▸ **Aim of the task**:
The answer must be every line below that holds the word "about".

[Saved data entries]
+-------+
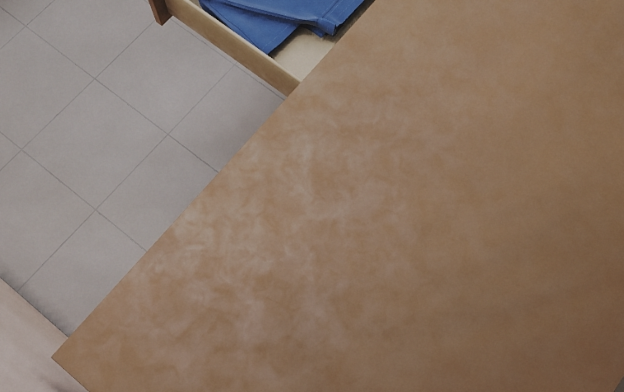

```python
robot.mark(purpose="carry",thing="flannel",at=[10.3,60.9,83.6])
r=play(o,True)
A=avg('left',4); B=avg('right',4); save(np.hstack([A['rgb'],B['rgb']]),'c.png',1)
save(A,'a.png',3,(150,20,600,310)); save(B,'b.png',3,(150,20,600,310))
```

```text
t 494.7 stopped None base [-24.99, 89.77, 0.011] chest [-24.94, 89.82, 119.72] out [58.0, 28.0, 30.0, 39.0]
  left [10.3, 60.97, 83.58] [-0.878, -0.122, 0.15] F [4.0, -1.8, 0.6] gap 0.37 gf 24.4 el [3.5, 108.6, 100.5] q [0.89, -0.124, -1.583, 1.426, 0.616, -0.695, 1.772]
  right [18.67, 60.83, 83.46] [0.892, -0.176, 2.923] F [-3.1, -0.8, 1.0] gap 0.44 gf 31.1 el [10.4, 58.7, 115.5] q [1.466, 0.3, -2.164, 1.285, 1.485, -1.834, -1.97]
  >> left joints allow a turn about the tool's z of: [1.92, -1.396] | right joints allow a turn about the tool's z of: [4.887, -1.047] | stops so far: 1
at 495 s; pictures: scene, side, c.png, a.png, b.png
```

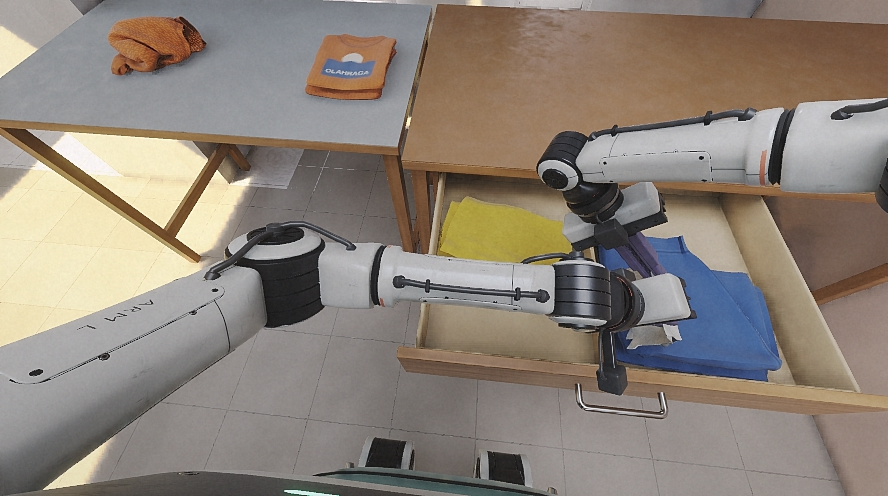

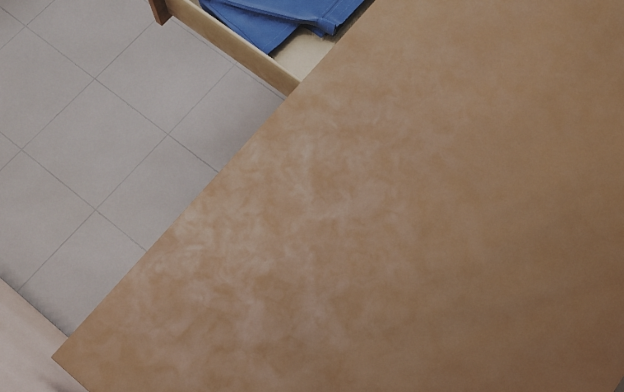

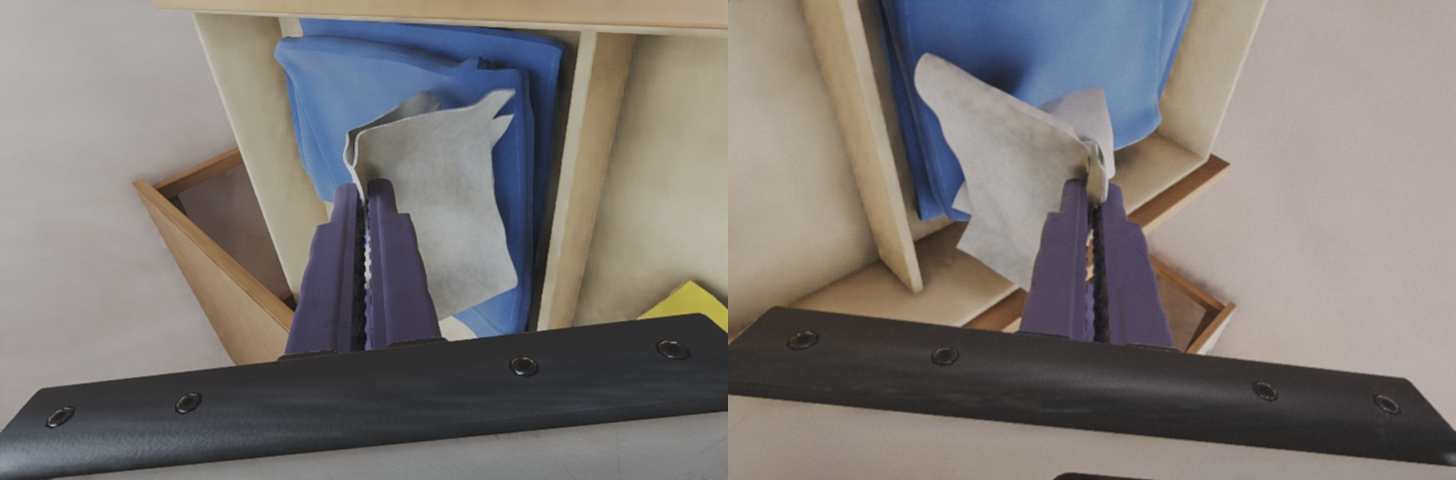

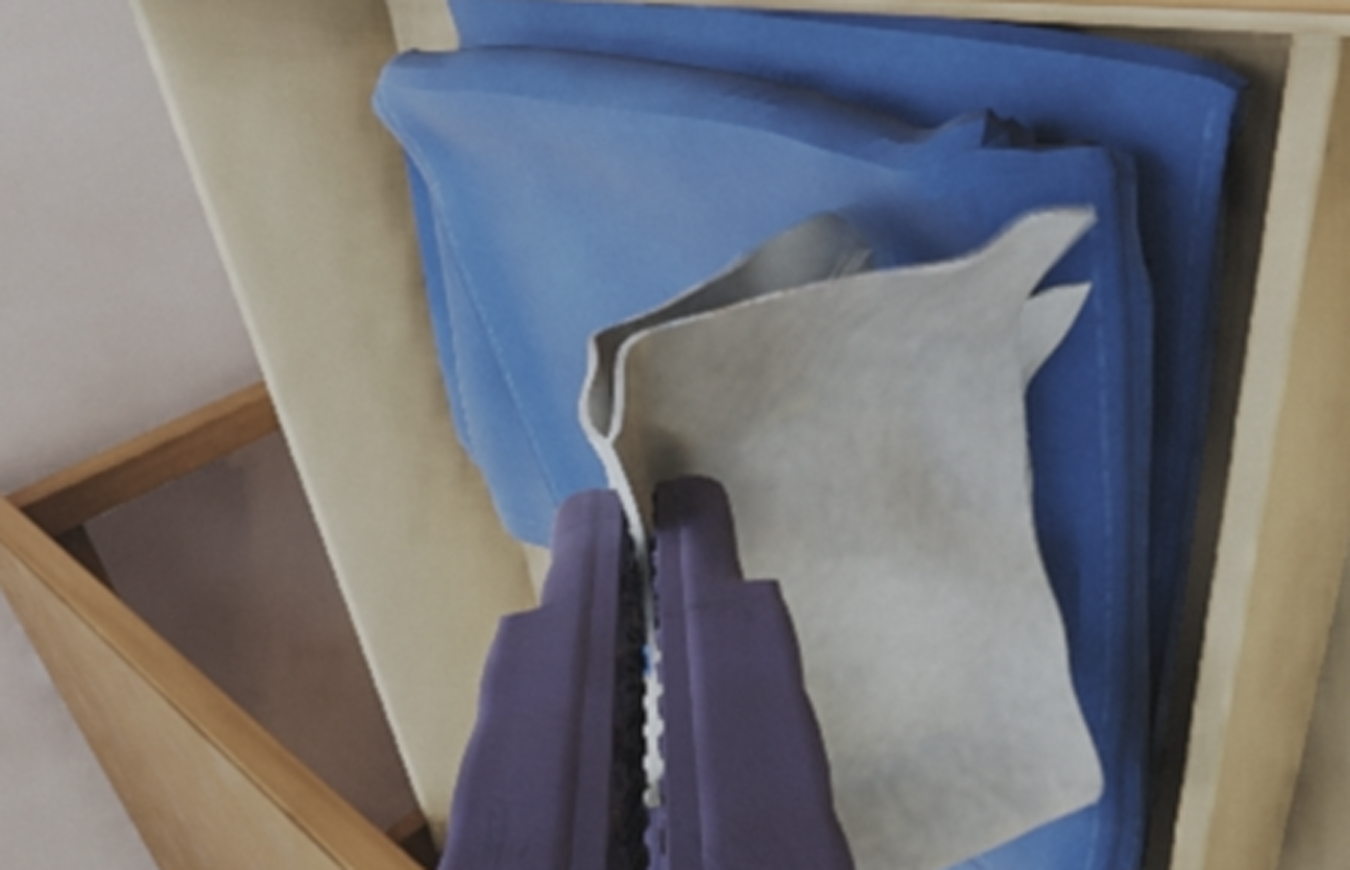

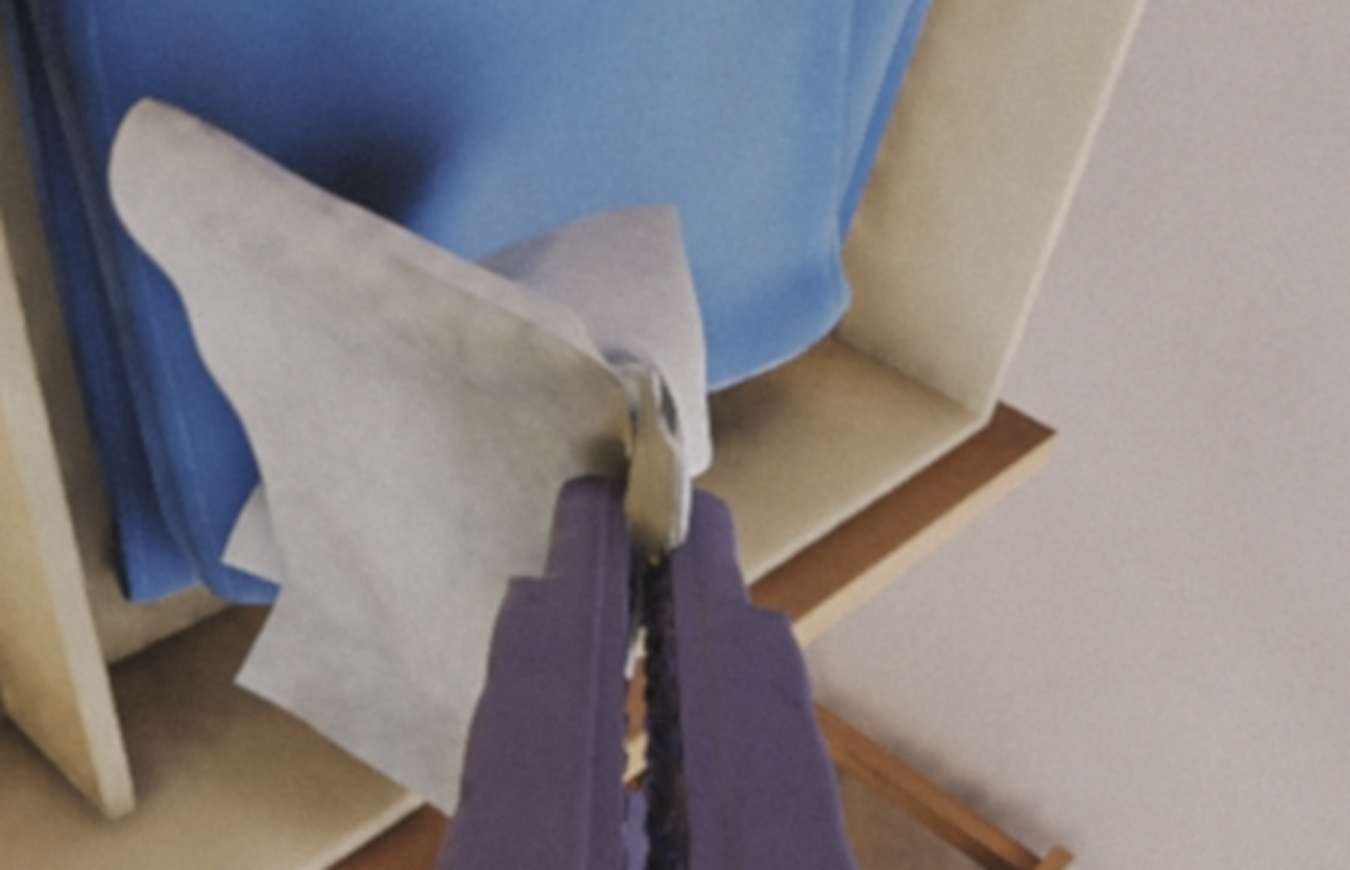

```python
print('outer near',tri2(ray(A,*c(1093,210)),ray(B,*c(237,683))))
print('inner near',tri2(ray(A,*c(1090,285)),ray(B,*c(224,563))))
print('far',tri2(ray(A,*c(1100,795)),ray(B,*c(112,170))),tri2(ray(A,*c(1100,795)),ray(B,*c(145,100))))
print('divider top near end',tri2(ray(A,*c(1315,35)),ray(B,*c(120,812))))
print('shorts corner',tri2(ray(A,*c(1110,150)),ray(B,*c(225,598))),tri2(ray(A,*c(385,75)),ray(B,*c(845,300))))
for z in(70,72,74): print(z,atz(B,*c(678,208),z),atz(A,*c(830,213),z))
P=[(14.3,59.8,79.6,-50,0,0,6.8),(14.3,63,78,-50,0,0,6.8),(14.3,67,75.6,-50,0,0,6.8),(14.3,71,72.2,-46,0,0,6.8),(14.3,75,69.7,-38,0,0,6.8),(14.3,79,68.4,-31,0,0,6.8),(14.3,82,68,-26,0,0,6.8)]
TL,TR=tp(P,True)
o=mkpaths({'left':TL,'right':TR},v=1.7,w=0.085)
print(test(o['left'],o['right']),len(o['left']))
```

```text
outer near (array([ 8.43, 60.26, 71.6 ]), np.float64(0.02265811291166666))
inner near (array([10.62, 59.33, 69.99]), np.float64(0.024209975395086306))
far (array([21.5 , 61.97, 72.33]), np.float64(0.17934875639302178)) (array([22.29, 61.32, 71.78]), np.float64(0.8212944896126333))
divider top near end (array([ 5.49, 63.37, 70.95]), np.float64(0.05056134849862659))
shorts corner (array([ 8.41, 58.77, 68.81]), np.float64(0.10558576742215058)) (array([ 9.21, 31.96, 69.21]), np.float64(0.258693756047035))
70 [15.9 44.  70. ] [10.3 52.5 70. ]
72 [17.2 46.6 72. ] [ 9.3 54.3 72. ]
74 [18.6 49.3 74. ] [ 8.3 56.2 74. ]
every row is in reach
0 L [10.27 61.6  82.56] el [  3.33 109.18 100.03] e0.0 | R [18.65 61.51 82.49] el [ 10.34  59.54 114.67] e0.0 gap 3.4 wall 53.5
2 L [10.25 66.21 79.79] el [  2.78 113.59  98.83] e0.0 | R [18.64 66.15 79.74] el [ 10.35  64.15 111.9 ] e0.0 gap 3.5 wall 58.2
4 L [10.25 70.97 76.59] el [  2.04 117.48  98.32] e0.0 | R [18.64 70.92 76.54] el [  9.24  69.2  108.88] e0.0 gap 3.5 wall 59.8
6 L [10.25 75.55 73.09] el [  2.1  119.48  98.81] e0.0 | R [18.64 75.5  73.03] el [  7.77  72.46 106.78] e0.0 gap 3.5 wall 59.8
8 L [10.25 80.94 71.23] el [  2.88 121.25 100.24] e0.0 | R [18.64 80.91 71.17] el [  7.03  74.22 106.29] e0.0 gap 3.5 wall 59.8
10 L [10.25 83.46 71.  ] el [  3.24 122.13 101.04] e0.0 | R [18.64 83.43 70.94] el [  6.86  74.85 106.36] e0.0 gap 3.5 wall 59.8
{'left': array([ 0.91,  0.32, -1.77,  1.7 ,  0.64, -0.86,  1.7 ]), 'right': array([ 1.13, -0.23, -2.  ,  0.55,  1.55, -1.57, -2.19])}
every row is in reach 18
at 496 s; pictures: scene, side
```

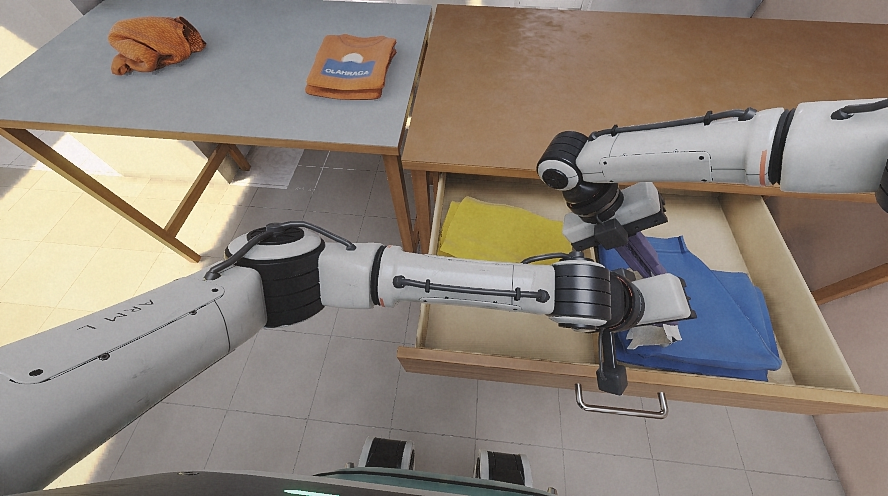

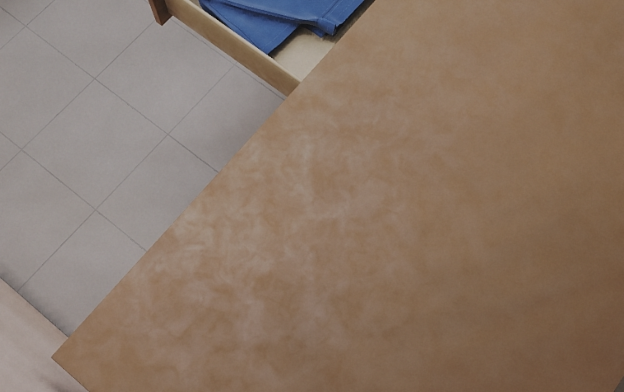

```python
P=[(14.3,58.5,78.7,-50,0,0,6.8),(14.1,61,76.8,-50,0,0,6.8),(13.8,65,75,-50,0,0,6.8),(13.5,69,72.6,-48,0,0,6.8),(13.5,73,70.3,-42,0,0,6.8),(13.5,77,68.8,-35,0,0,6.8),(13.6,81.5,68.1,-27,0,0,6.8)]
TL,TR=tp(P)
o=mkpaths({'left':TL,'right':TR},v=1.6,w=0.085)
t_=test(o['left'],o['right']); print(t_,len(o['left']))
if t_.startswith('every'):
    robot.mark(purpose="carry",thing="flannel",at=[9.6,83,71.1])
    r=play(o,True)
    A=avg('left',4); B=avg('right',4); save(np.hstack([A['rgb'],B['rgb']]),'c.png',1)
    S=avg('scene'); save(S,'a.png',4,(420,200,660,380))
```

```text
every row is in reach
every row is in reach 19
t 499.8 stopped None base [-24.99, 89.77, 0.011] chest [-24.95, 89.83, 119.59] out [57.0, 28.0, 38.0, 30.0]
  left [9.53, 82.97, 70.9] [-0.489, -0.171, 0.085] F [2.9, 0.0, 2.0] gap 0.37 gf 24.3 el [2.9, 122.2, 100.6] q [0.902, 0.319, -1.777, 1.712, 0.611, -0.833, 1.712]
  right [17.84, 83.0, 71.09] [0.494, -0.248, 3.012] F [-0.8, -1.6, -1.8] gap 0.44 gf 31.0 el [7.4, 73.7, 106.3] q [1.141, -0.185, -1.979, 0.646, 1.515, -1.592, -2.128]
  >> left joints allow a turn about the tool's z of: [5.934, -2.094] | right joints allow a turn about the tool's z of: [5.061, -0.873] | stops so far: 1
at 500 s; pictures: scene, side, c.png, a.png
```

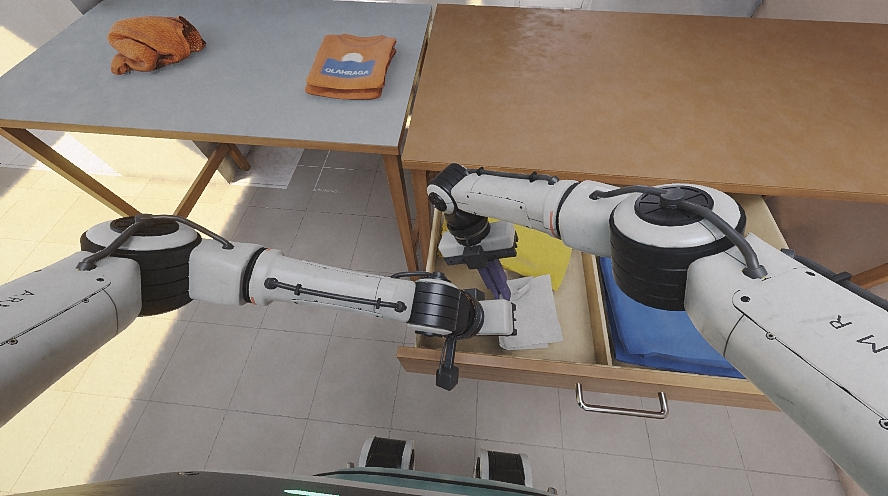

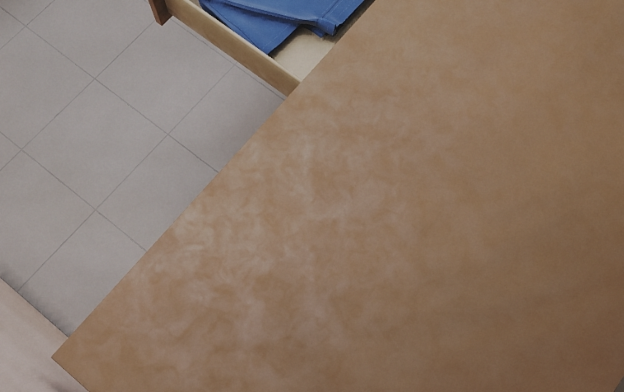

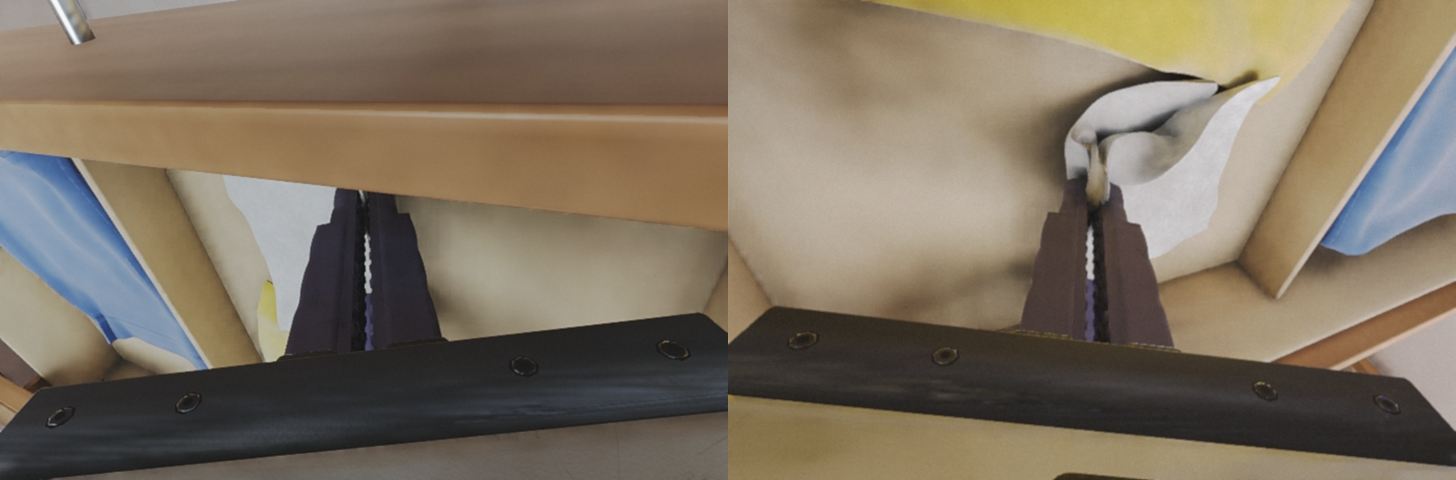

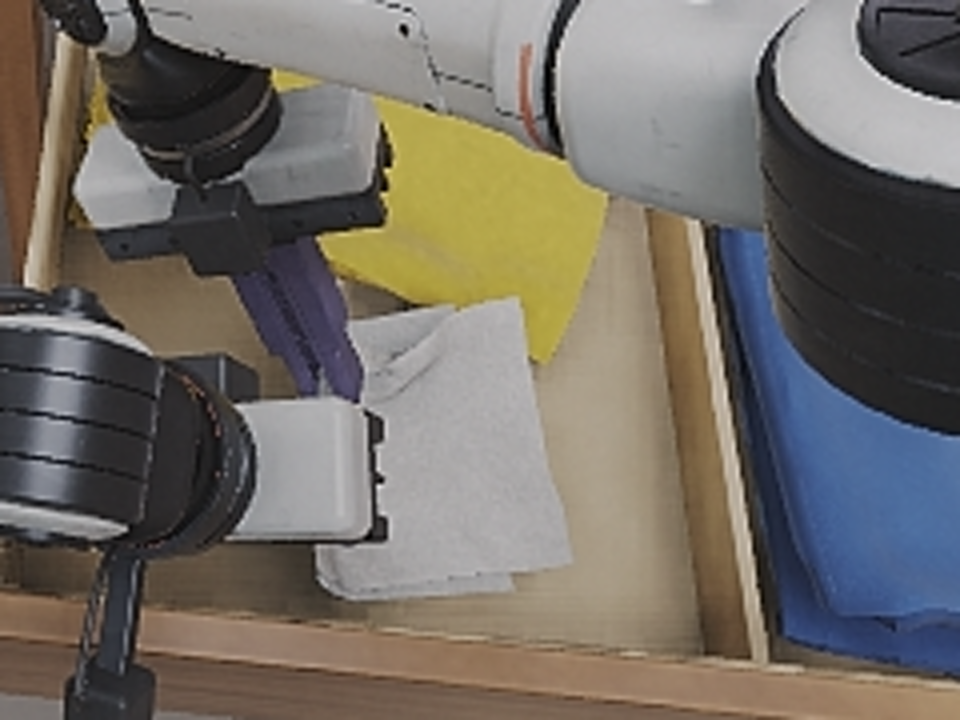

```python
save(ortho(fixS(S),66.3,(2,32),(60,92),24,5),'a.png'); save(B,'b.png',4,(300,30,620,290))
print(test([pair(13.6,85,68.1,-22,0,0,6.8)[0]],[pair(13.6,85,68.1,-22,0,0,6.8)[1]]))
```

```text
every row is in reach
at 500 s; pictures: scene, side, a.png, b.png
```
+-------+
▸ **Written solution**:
  >> left joints allow a turn about the tool's z of: [1.92, -1.396] | right joints allow a turn about the tool's z of: [4.887, -1.047] | stops so far: 1
  >> left joints allow a turn about the tool's z of: [5.934, -2.094] | right joints allow a turn about the tool's z of: [5.061, -0.873] | stops so far: 1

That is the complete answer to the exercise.